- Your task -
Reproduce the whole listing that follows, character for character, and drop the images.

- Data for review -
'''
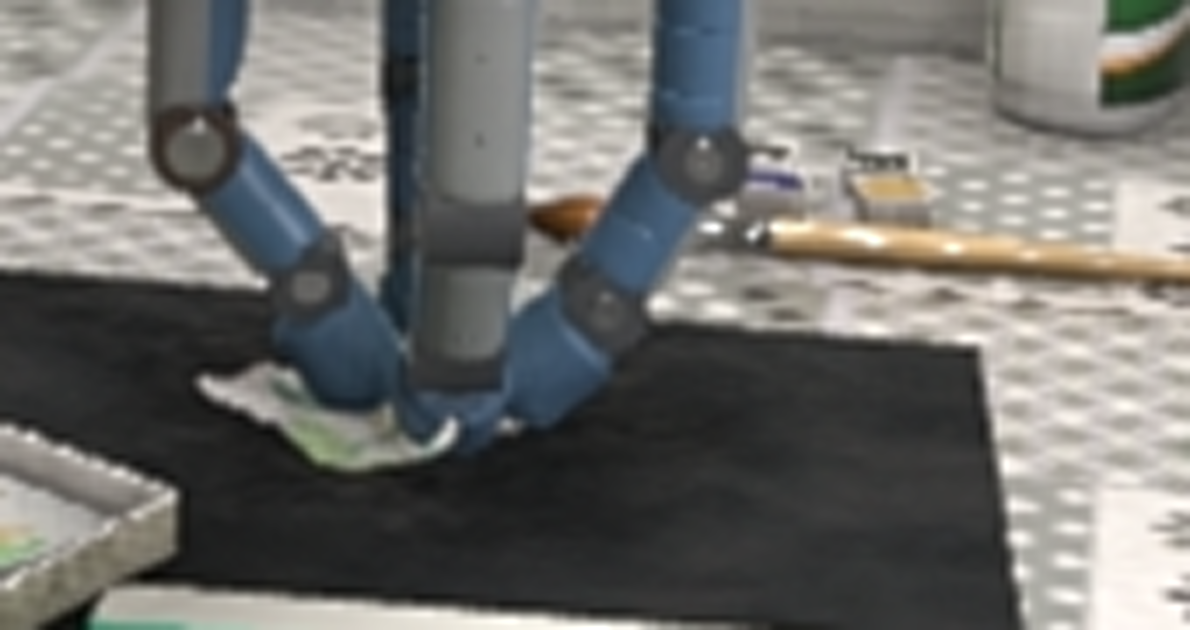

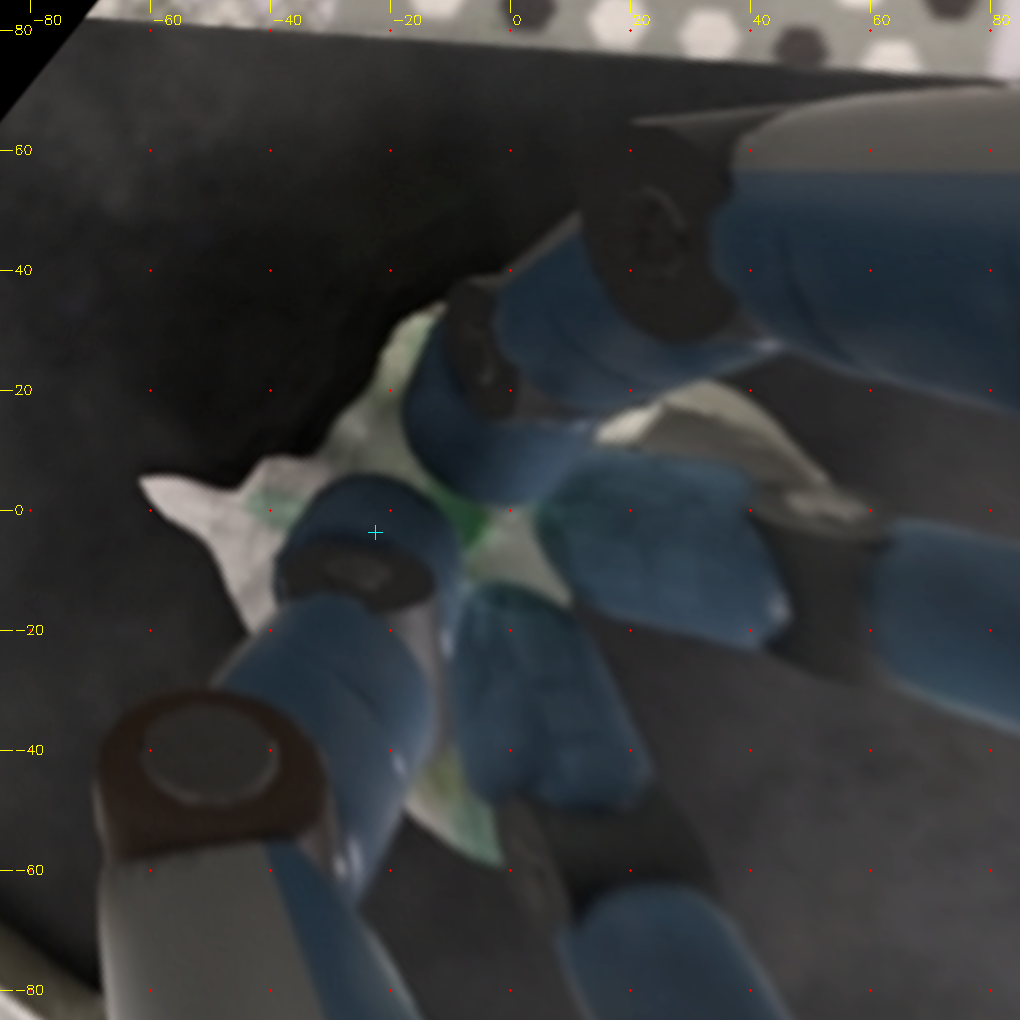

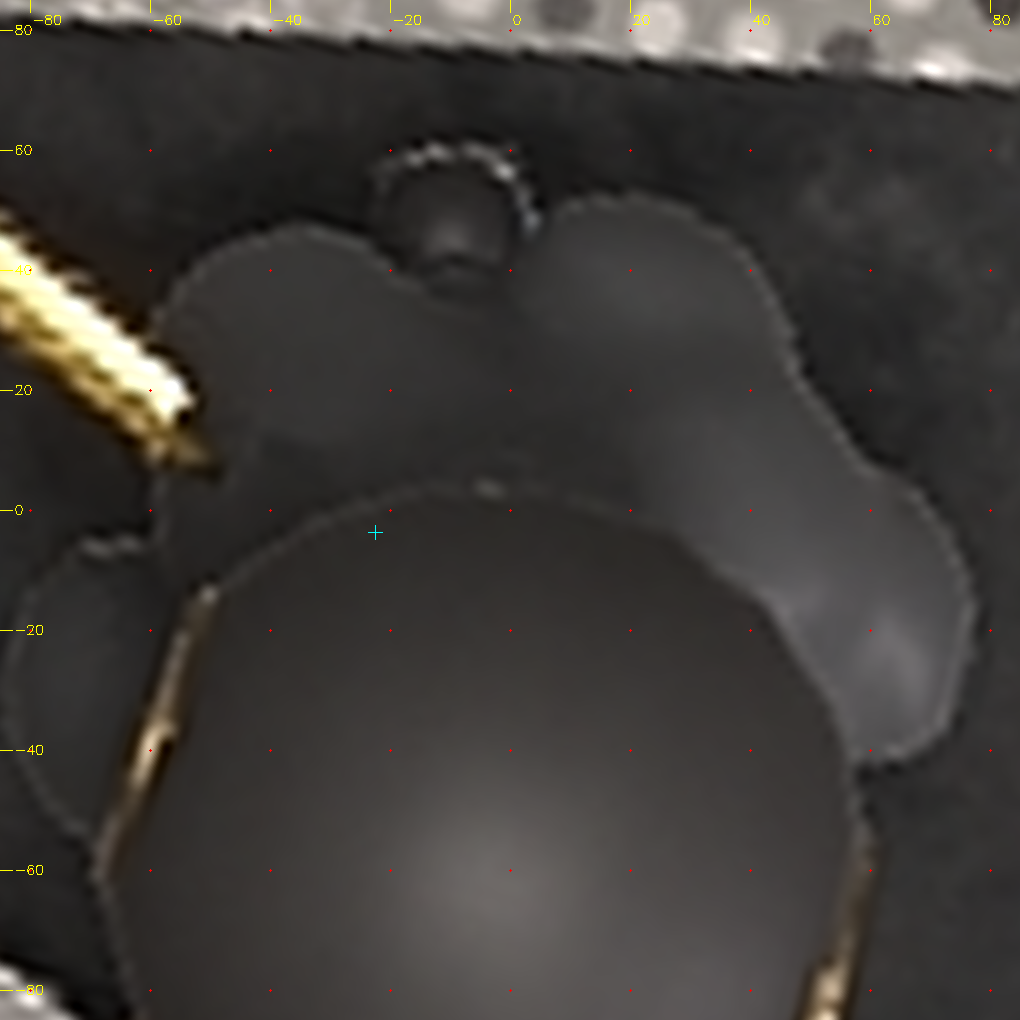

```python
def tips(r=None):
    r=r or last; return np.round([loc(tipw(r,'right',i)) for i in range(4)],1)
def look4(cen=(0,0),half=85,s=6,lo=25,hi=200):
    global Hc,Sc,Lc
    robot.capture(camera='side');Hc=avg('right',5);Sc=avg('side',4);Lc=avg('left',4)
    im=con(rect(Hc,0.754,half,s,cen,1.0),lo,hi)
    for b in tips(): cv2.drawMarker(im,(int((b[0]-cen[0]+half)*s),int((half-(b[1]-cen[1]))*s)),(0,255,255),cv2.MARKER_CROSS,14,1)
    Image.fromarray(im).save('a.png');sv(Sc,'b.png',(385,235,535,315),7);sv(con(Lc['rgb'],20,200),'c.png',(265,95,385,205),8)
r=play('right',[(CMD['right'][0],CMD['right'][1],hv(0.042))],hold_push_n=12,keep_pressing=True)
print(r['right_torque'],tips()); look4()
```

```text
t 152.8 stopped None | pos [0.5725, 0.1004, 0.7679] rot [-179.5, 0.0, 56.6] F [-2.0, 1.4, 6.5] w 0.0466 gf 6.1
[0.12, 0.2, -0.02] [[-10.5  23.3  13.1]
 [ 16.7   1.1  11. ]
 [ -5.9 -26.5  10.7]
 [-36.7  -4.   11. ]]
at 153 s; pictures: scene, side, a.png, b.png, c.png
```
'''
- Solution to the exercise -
```python
def tips(r=None):
    r=r or last; return np.round([loc(tipw(r,'right',i)) for i in range(4)],1)
def look4(cen=(0,0),half=85,s=6,lo=25,hi=200):
    global Hc,Sc,Lc
    robot.capture(camera='side');Hc=avg('right',5);Sc=avg('side',4);Lc=avg('left',4)
    im=con(rect(Hc,0.754,half,s,cen,1.0),lo,hi)
    for b in tips(): cv2.drawMarker(im,(int((b[0]-cen[0]+half)*s),int((half-(b[1]-cen[1]))*s)),(0,255,255),cv2.MARKER_CROSS,14,1)
    Image.fromarray(im).save('a.png');sv(Sc,'b.png',(385,235,535,315),7);sv(con(Lc['rgb'],20,200),'c.png',(265,95,385,205),8)
r=play('right',[(CMD['right'][0],CMD['right'][1],hv(0.042))],hold_push_n=12,keep_pressing=True)
print(r['right_torque'],tips()); look4()
```

```text
t 152.8 stopped None | pos [0.5725, 0.1004, 0.7679] rot [-179.5, 0.0, 56.6] F [-2.0, 1.4, 6.5] w 0.0466 gf 6.1
[0.12, 0.2, -0.02] [[-10.5  23.3  13.1]
 [ 16.7   1.1  11. ]
 [ -5.9 -26.5  10.7]
 [-36.7  -4.   11. ]]
at 153 s; pictures: scene, side, a.png, b.png, c.png
```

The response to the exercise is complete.